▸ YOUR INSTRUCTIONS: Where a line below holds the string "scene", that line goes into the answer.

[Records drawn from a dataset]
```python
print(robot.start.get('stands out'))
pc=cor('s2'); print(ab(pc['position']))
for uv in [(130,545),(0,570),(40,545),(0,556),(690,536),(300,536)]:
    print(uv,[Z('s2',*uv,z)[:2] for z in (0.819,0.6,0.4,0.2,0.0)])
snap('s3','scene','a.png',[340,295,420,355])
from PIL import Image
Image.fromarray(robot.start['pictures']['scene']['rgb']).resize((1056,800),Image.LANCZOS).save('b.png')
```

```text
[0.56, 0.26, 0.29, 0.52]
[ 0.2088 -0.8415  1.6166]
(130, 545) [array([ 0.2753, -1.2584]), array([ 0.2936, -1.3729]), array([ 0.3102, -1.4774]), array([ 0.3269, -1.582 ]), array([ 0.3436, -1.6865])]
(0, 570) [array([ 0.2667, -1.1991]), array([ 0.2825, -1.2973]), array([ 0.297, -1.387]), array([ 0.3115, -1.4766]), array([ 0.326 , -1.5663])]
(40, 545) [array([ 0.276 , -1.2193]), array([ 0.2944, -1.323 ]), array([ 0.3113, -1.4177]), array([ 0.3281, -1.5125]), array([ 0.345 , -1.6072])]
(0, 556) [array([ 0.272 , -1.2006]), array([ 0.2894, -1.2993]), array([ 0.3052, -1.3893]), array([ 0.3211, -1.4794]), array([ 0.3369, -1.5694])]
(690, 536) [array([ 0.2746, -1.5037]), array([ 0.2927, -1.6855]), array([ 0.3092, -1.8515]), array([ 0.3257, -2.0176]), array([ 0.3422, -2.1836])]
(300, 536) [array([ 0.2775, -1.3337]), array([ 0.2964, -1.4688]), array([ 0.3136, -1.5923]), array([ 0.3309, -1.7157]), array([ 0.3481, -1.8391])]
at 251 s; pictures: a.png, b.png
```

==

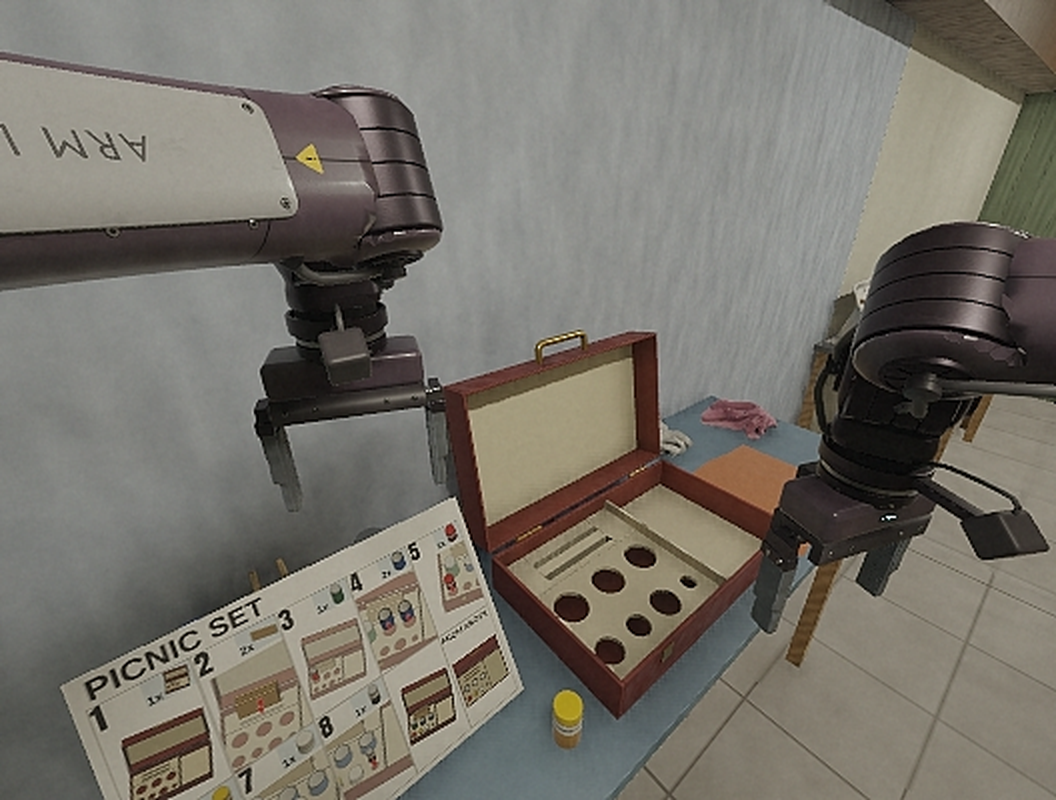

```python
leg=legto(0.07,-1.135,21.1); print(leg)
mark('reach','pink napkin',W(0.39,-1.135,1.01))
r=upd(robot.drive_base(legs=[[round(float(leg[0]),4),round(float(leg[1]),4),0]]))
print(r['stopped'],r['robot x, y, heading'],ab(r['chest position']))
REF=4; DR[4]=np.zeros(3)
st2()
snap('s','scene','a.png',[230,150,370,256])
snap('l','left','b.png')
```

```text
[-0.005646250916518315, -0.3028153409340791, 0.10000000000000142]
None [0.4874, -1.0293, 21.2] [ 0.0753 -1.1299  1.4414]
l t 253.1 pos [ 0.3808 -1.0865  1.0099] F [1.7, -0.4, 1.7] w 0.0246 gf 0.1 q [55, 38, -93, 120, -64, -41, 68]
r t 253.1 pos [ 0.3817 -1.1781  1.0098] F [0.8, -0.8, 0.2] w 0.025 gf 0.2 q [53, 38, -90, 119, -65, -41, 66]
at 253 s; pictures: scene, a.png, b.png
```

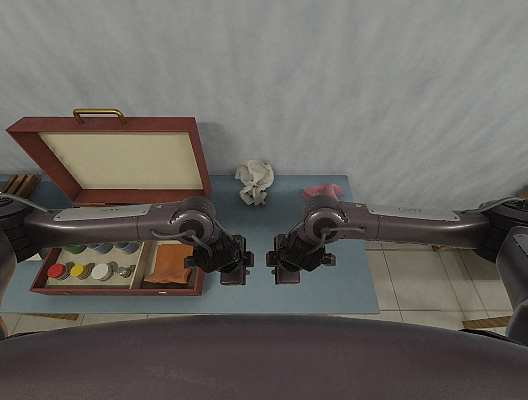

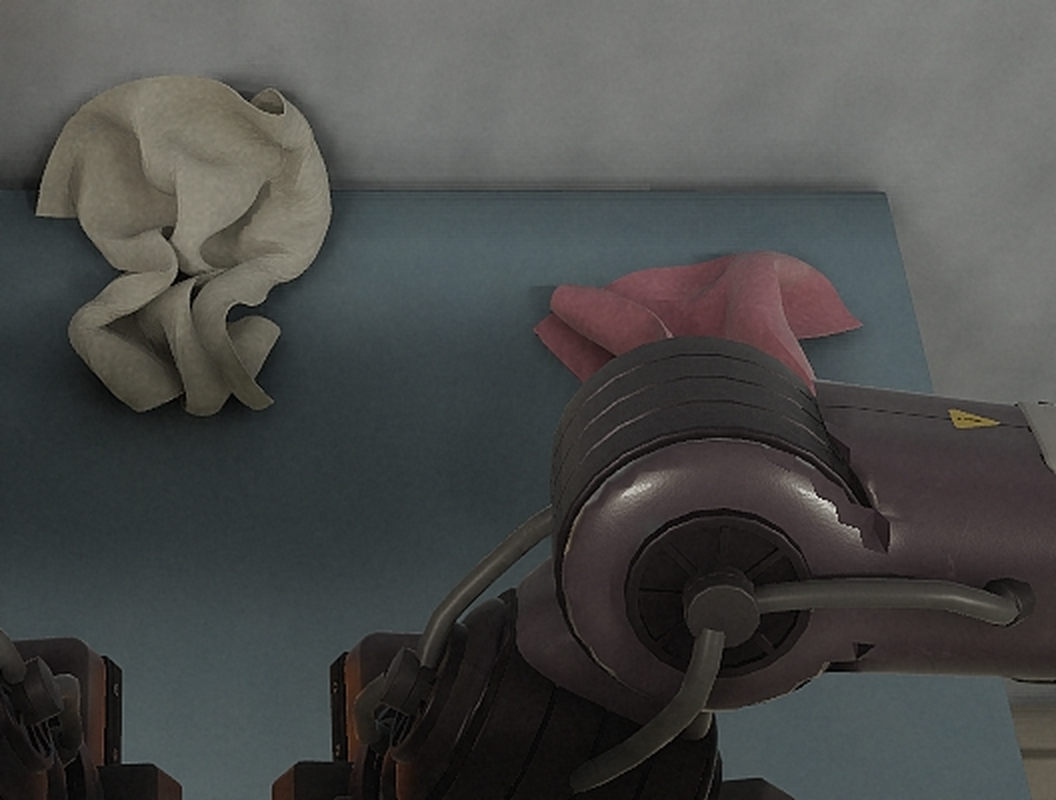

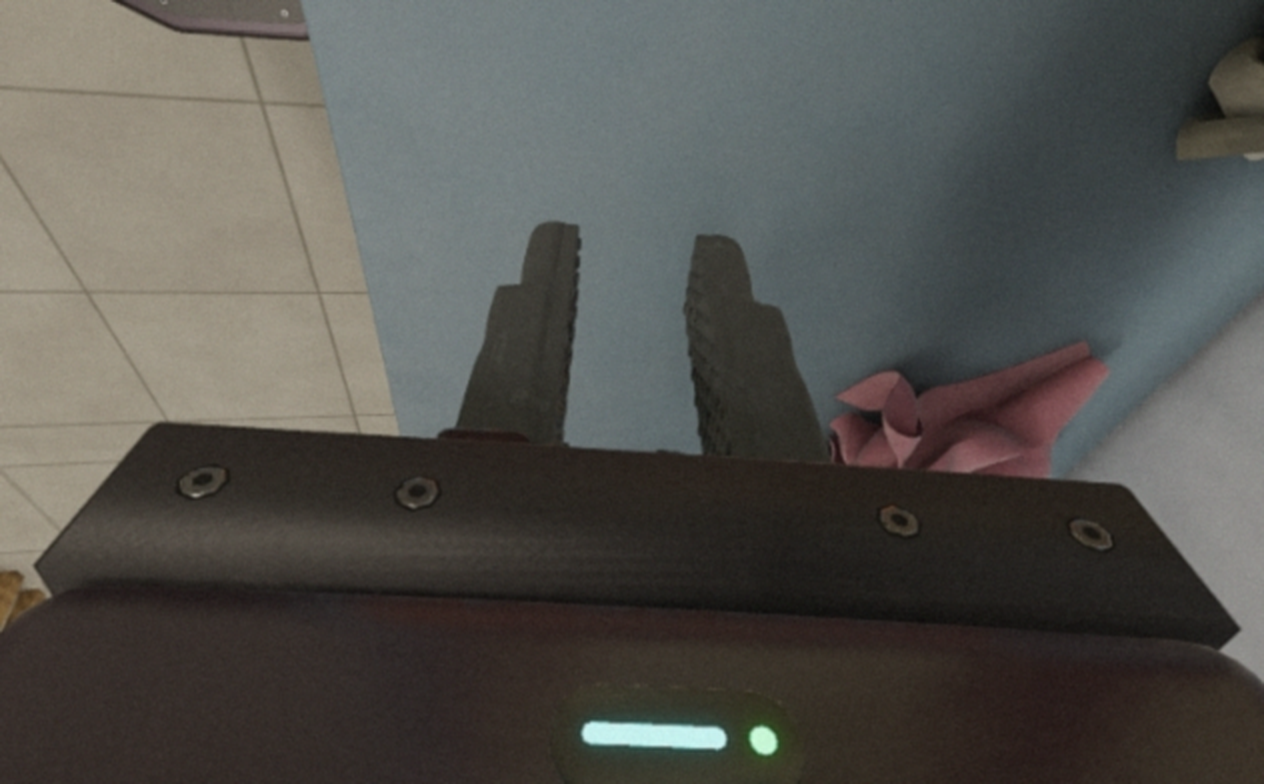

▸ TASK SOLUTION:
snap('s3','scene','a.png',[340,295,420,355])
Image.fromarray(robot.start['pictures']['scene']['rgb']).resize((1056,800),Image.LANCZOS).save('b.png')
snap('s','scene','a.png',[230,150,370,256])
at 253 s; pictures: scene, a.png, b.png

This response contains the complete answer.